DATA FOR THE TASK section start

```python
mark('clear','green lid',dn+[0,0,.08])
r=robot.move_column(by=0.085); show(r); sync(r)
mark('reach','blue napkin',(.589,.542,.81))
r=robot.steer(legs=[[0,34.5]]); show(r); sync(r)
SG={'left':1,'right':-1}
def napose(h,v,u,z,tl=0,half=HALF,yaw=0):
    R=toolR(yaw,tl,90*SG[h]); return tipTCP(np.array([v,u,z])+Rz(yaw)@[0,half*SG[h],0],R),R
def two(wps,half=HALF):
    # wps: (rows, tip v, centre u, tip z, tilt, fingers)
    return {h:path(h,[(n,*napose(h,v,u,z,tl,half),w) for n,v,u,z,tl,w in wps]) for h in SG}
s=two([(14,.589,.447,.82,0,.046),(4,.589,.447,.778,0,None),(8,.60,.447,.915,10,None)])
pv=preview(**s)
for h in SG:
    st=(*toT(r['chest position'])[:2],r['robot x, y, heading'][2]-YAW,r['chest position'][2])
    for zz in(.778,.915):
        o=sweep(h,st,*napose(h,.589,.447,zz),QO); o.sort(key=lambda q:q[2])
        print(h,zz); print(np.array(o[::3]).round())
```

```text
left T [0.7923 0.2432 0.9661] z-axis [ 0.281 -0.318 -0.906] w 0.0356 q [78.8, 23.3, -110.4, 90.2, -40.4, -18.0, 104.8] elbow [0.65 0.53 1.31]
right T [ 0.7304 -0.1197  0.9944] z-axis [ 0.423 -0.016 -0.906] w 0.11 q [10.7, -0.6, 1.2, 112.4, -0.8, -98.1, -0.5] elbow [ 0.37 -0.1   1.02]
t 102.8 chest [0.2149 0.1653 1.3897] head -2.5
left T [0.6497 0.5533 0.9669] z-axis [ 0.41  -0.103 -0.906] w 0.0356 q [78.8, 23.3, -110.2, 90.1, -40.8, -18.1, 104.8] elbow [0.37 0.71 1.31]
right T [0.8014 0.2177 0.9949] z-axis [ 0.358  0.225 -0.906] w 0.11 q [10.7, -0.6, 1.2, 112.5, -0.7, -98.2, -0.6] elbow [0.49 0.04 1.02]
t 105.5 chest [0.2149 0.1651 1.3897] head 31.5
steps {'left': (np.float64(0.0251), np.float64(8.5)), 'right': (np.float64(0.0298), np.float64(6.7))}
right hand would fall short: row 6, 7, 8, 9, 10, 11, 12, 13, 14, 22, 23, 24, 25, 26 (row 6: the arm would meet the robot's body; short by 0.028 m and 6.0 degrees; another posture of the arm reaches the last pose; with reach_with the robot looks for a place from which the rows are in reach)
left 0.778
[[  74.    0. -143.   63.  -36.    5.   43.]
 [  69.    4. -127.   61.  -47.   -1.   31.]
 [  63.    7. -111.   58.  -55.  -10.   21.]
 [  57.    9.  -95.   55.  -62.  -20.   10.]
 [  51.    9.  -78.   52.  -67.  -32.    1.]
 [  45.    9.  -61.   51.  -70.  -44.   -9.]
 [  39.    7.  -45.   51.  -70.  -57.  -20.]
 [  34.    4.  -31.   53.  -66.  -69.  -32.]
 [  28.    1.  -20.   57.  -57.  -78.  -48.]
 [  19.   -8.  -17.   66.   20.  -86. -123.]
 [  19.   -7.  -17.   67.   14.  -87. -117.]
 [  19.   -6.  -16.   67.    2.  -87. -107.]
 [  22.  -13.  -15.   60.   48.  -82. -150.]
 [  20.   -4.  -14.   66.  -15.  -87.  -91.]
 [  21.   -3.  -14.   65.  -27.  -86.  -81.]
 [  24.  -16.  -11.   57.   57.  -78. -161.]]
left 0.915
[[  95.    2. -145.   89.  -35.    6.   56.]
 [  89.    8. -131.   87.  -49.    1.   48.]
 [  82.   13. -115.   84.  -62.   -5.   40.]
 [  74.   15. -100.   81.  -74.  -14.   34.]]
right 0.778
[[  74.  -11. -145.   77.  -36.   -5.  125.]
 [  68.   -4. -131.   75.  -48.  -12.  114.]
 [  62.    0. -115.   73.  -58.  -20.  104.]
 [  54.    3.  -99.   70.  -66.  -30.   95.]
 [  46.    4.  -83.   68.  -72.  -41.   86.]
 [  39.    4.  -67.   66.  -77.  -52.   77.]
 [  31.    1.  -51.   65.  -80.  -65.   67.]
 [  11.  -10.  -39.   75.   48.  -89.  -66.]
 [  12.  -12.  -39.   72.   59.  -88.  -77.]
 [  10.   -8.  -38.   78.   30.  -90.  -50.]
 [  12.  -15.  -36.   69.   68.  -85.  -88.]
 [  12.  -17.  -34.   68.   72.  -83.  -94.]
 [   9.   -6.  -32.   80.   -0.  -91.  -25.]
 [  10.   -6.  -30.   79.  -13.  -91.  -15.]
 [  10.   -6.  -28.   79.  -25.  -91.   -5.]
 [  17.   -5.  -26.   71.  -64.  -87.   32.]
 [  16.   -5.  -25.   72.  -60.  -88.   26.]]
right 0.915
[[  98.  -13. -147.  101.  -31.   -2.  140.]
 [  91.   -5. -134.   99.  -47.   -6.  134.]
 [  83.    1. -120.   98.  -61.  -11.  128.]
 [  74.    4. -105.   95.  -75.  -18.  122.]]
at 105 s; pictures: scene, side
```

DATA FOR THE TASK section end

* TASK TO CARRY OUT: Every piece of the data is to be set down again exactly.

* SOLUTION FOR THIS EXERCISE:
```python
mark('clear','green lid',dn+[0,0,.08])
r=robot.move_column(by=0.085); show(r); sync(r)
mark('reach','blue napkin',(.589,.542,.81))
r=robot.steer(legs=[[0,34.5]]); show(r); sync(r)
SG={'left':1,'right':-1}
def napose(h,v,u,z,tl=0,half=HALF,yaw=0):
    R=toolR(yaw,tl,90*SG[h]); return tipTCP(np.array([v,u,z])+Rz(yaw)@[0,half*SG[h],0],R),R
def two(wps,half=HALF):
    # wps: (rows, tip v, centre u, tip z, tilt, fingers)
    return {h:path(h,[(n,*napose(h,v,u,z,tl,half),w) for n,v,u,z,tl,w in wps]) for h in SG}
s=two([(14,.589,.447,.82,0,.046),(4,.589,.447,.778,0,None),(8,.60,.447,.915,10,None)])
pv=preview(**s)
for h in SG:
    st=(*toT(r['chest position'])[:2],r['robot x, y, heading'][2]-YAW,r['chest position'][2])
    for zz in(.778,.915):
        o=sweep(h,st,*napose(h,.589,.447,zz),QO); o.sort(key=lambda q:q[2])
        print(h,zz); print(np.array(o[::3]).round())
```

```text
left T [0.7923 0.2432 0.9661] z-axis [ 0.281 -0.318 -0.906] w 0.0356 q [78.8, 23.3, -110.4, 90.2, -40.4, -18.0, 104.8] elbow [0.65 0.53 1.31]
right T [ 0.7304 -0.1197  0.9944] z-axis [ 0.423 -0.016 -0.906] w 0.11 q [10.7, -0.6, 1.2, 112.4, -0.8, -98.1, -0.5] elbow [ 0.37 -0.1   1.02]
t 102.8 chest [0.2149 0.1653 1.3897] head -2.5
left T [0.6497 0.5533 0.9669] z-axis [ 0.41  -0.103 -0.906] w 0.0356 q [78.8, 23.3, -110.2, 90.1, -40.8, -18.1, 104.8] elbow [0.37 0.71 1.31]
right T [0.8014 0.2177 0.9949] z-axis [ 0.358  0.225 -0.906] w 0.11 q [10.7, -0.6, 1.2, 112.5, -0.7, -98.2, -0.6] elbow [0.49 0.04 1.02]
t 105.5 chest [0.2149 0.1651 1.3897] head 31.5
steps {'left': (np.float64(0.0251), np.float64(8.5)), 'right': (np.float64(0.0298), np.float64(6.7))}
right hand would fall short: row 6, 7, 8, 9, 10, 11, 12, 13, 14, 22, 23, 24, 25, 26 (row 6: the arm would meet the robot's body; short by 0.028 m and 6.0 degrees; another posture of the arm reaches the last pose; with reach_with the robot looks for a place from which the rows are in reach)
left 0.778
[[  74.    0. -143.   63.  -36.    5.   43.]
 [  69.    4. -127.   61.  -47.   -1.   31.]
 [  63.    7. -111.   58.  -55.  -10.   21.]
 [  57.    9.  -95.   55.  -62.  -20.   10.]
 [  51.    9.  -78.   52.  -67.  -32.    1.]
 [  45.    9.  -61.   51.  -70.  -44.   -9.]
 [  39.    7.  -45.   51.  -70.  -57.  -20.]
 [  34.    4.  -31.   53.  -66.  -69.  -32.]
 [  28.    1.  -20.   57.  -57.  -78.  -48.]
 [  19.   -8.  -17.   66.   20.  -86. -123.]
 [  19.   -7.  -17.   67.   14.  -87. -117.]
 [  19.   -6.  -16.   67.    2.  -87. -107.]
 [  22.  -13.  -15.   60.   48.  -82. -150.]
 [  20.   -4.  -14.   66.  -15.  -87.  -91.]
 [  21.   -3.  -14.   65.  -27.  -86.  -81.]
 [  24.  -16.  -11.   57.   57.  -78. -161.]]
left 0.915
[[  95.    2. -145.   89.  -35.    6.   56.]
 [  89.    8. -131.   87.  -49.    1.   48.]
 [  82.   13. -115.   84.  -62.   -5.   40.]
 [  74.   15. -100.   81.  -74.  -14.   34.]]
right 0.778
[[  74.  -11. -145.   77.  -36.   -5.  125.]
 [  68.   -4. -131.   75.  -48.  -12.  114.]
 [  62.    0. -115.   73.  -58.  -20.  104.]
 [  54.    3.  -99.   70.  -66.  -30.   95.]
 [  46.    4.  -83.   68.  -72.  -41.   86.]
 [  39.    4.  -67.   66.  -77.  -52.   77.]
 [  31.    1.  -51.   65.  -80.  -65.   67.]
 [  11.  -10.  -39.   75.   48.  -89.  -66.]
 [  12.  -12.  -39.   72.   59.  -88.  -77.]
 [  10.   -8.  -38.   78.   30.  -90.  -50.]
 [  12.  -15.  -36.   69.   68.  -85.  -88.]
 [  12.  -17.  -34.   68.   72.  -83.  -94.]
 [   9.   -6.  -32.   80.   -0.  -91.  -25.]
 [  10.   -6.  -30.   79.  -13.  -91.  -15.]
 [  10.   -6.  -28.   79.  -25.  -91.   -5.]
 [  17.   -5.  -26.   71.  -64.  -87.   32.]
 [  16.   -5.  -25.   72.  -60.  -88.   26.]]
right 0.915
[[  98.  -13. -147.  101.  -31.   -2.  140.]
 [  91.   -5. -134.   99.  -47.   -6.  134.]
 [  83.    1. -120.   98.  -61.  -11.  128.]
 [  74.    4. -105.   95.  -75.  -18.  122.]]
at 105 s; pictures: scene, side
```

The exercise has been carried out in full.